Astaga, Pangeran Arab Saudi Ditangkap

istimewa
istimewagkap, korupsi saudi

 

KANALINDONESIA.COM, SAUDI ARABIA: Sebelas pangeran, dengan empat di antaranya saat ini menduduki jabatan sebagai menteri di kabinet serta puluhan mantan menteri diamankan badan anti korupsi Arab Saudi.

Namun, nama-nama orang yang ditahan tersebut tidak diungkapkan ke publik. Belum jelas juga mereka ditahan atas kasus apa. Akan tetapi, media Al Arabiya melaporkan, penyelidikan terbaru sedang digelar terkait banjir Jeddah pada 2009 dan penyebaran virus Mers yang mewabah pada 2012.

 

Melansir dari BBC, Minggu (5/11/2017), penahanan terjadi hanya beberapa jam usai badan tersebut dibentuk. Badan Antikorupsi itu diketuai oleh Putra Mahkota Pangeran Mohammed bin Salman dan memiliki kuasa untuk menerbitkan surat perintah penahanan serta pencekalan ke luar negeri.

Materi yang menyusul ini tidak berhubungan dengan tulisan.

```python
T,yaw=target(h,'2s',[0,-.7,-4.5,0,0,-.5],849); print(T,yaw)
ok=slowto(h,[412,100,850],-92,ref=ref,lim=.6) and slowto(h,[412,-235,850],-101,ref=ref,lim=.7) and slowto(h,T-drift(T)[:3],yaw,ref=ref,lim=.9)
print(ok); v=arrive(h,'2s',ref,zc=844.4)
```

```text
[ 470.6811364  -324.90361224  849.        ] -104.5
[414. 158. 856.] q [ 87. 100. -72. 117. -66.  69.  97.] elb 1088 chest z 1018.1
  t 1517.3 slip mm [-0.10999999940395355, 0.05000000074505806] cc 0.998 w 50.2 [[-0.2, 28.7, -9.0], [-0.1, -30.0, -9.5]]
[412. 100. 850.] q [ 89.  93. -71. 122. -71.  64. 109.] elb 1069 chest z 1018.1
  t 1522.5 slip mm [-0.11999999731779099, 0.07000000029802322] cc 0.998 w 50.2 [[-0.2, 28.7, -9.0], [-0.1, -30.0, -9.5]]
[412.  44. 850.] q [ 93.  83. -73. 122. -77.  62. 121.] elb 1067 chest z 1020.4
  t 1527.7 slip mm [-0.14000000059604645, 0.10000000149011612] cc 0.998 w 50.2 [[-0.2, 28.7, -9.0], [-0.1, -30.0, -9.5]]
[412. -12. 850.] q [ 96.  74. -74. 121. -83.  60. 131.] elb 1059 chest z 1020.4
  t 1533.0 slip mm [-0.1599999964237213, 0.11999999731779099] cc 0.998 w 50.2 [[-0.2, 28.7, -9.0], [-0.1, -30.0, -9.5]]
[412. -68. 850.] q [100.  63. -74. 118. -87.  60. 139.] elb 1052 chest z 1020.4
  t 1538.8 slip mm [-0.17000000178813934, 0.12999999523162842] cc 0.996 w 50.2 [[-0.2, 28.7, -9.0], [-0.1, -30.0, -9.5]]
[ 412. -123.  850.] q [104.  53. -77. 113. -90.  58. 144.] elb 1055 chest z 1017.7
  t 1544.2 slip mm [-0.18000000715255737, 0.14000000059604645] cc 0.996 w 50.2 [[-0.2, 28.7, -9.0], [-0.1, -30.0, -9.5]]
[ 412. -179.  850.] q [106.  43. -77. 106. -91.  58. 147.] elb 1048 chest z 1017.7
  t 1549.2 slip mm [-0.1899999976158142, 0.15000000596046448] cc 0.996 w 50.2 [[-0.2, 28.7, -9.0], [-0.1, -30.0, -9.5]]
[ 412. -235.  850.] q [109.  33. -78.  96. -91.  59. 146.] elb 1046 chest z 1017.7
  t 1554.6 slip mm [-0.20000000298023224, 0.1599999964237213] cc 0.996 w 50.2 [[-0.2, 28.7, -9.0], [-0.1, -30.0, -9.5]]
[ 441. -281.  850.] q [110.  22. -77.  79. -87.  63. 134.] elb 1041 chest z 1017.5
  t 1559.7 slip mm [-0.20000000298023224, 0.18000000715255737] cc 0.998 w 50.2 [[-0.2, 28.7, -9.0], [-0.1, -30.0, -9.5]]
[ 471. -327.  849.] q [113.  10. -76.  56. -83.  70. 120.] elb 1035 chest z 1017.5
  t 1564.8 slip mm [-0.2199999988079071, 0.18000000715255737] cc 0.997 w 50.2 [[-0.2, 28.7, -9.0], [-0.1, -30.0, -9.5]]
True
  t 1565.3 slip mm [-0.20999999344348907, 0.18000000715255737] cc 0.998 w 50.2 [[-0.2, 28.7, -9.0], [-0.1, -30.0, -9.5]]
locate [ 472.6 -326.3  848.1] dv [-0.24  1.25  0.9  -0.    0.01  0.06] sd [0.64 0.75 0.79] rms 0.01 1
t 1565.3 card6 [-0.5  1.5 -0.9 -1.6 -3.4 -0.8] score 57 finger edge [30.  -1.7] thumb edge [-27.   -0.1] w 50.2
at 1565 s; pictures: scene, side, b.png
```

Komite ini mengumumkan hal tersebut setelah membuka file mengenai banjir Jeddah pada 2009 dan menginvestigasi isu tentang virus korona (MERS – Middle East Respiratory Syndrome).

Komite ini dikepalai oleh Putra Mahkota dengan anggota Ketua Komisi Pemantauan dan Investigasi, Ketua Otorita Anti Korupsi Nasional, Kepala Biro Audit Umum, Jaksa Agung, dan Kepala Keamanan Negara.

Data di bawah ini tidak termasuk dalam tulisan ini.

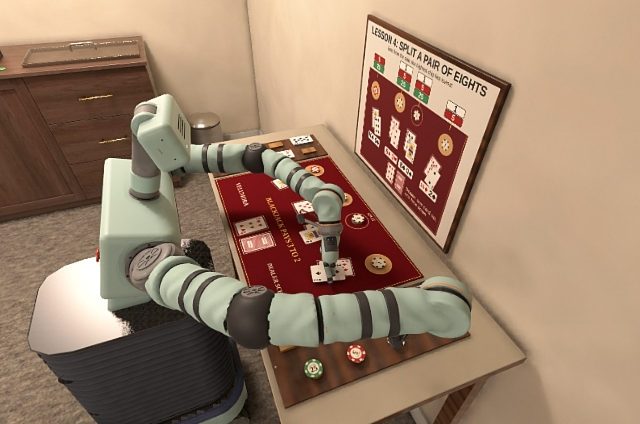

Berdasarkan dekrit kerajaan yang dikeluarkan oleh Raja Salman, komite ini punya hak untuk melakukan investigasi, menangkap, mengeluarkan larangan perjalanan, membekukan akun dan portofolio, melacak dana dan aset dari tiap individu yang terlibat dalam kasus korupsi.

Komite anti korupsi yang baru didirikan ini dipimpin oleh Putra Mahkota Kerajaan Arab, Mohammed bin Salman. Pria yang populer disebut MBS ini adalah millenial pertama yang memimpin kerajaan Saudi, demikian disebutkan The Telegraph.

Pria 32 tahun itu, sudah dianggap sebagai penguasa de facto sebelum dilakukannya serah terima kekuasaan resmi dari ayahnya, Raja Salman, yang kini berusia 81 tahun. Ia telah mengendalikan lini utama pemerintah, mulai dari pertahanan hingga ekonomi.

Di tempat terpisah, Menteri Garda Pelindung Nasional Arab Saudi, Pangeran Miteb bin Abdullah, dicopot dari jabatannya. Pencopotan juga dilakukan terhadap Komandan Angkatan Laut Laksamana Abdullah bin Sultan bin Mohammed al Sultan.

 

Pangeran Miteb dibebastugaskan dari jabatannya setelah terbitnya dekrit kerajaan. Pria kelahiran 1953 itu diketahui telah mengepalai Garda Nasional Arab Saudi sejak 2010. Pelindung Nasional adalah pasukan elite keamanan yang didirikan atas dasar kesukuan tradisional yang dijalankan oleh Pangeran Abdullah bin Abdulaziz al Saud, mendiang Raja Arab Saudi, selama lima dekade.

 

Sementara itu, diwartakan Reuters, Garda Nasional bertanggung jawab atas akademi militer, proyek perumahan, dan rumah sakit. Garda Nasional juga merupakan sumber pendapatan luar biasa bagi kontraktor militer Amerika Serikat (AS) yang melatih sekira 100 ribu anggota aktif dan 27 ribu relawan.